A federal grand jury indicted former National Security Advisor John Bolton on Oct. 20, 2025, charging him with 18 counts related to the mishandling of classified national defense information [1]. The indictment includes eight counts of transmitting national defense information through personal online accounts and 10 counts of unlawfully retaining such material at his Bethesda, Maryland residence [1]. Bolton had not publicly commented on the charges as of the announcement date [1].
The charges arise under statutes governing the unauthorized transmission and retention of national defense information, provisions most prominently associated with the Espionage Act, 18 U.S.C. § 793 [1]. The case was brought by the Justice Department's National Security Division, which has prosecuted similar classified-document matters involving officials from prior administrations [1]. FBI Director Kash Patel stated that the investigation reflected work from career law enforcement professionals, a framing consistent with DOJ efforts to characterize the prosecution as apolitical [1]. Attorney General Pamela Bondi's Justice Department authorized the indictment [1].
The Bolton prosecution lands in a charged political environment. Critics have characterized the case as selective enforcement, noting that Bolton's public profile, his break with the Trump administration, and his subsequent book detailing internal White House deliberations made him a conspicuous target [1]. The indictment follows a period in which classified-document cases involving former President Donald Trump, former Vice President Mike Pence, and President Joe Biden produced sharply divergent prosecutorial outcomes, sharpening scrutiny of the criteria governing charging decisions in national security matters [1]. Bolton's prior access to highly sensitive intelligence as National Security Advisor from 2018 to 2019 makes the scope of the alleged retention particularly significant to prosecutors establishing materiality.
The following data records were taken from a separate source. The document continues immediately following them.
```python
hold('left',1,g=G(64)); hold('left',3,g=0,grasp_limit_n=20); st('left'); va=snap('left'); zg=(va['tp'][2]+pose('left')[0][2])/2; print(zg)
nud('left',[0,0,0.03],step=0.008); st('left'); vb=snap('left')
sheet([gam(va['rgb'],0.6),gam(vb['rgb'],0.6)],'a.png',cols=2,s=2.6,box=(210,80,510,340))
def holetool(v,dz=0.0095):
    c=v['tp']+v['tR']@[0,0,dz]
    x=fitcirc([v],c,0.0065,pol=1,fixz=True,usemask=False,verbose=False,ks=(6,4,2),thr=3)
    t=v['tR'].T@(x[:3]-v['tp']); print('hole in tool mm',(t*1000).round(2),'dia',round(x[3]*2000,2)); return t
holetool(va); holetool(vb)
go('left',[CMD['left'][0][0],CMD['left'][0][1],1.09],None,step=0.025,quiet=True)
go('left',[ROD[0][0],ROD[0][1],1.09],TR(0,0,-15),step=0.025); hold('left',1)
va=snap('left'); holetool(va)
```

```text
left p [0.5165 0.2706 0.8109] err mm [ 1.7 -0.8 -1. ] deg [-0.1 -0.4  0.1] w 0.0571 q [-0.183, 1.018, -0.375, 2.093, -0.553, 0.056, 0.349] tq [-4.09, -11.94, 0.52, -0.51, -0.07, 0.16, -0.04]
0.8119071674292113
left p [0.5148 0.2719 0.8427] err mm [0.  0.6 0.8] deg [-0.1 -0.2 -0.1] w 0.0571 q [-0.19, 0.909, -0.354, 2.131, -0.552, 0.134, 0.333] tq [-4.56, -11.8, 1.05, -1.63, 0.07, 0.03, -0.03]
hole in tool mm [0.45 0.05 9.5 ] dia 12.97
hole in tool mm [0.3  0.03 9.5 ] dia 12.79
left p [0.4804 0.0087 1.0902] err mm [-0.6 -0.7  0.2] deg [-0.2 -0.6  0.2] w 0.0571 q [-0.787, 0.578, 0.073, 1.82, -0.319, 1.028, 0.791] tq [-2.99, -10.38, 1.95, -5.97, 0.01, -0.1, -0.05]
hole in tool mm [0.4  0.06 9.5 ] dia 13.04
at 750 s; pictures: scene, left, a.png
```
Bolton's defense team will likely challenge the indictment on multiple grounds, including the government's classification determinations, the adequacy of any prior notice or document-return requests, and the selective-prosecution doctrine. Federal courts have historically set a high bar for selective-prosecution claims, requiring defendants to demonstrate both discriminatory effect and discriminatory intent. The case will be governed by the Classified Information Procedures Act, which will substantially shape pretrial litigation, limit public disclosure of evidentiary material, and extend the timeline before any trial. No arraignment date had been set as of the indictment's publication [1].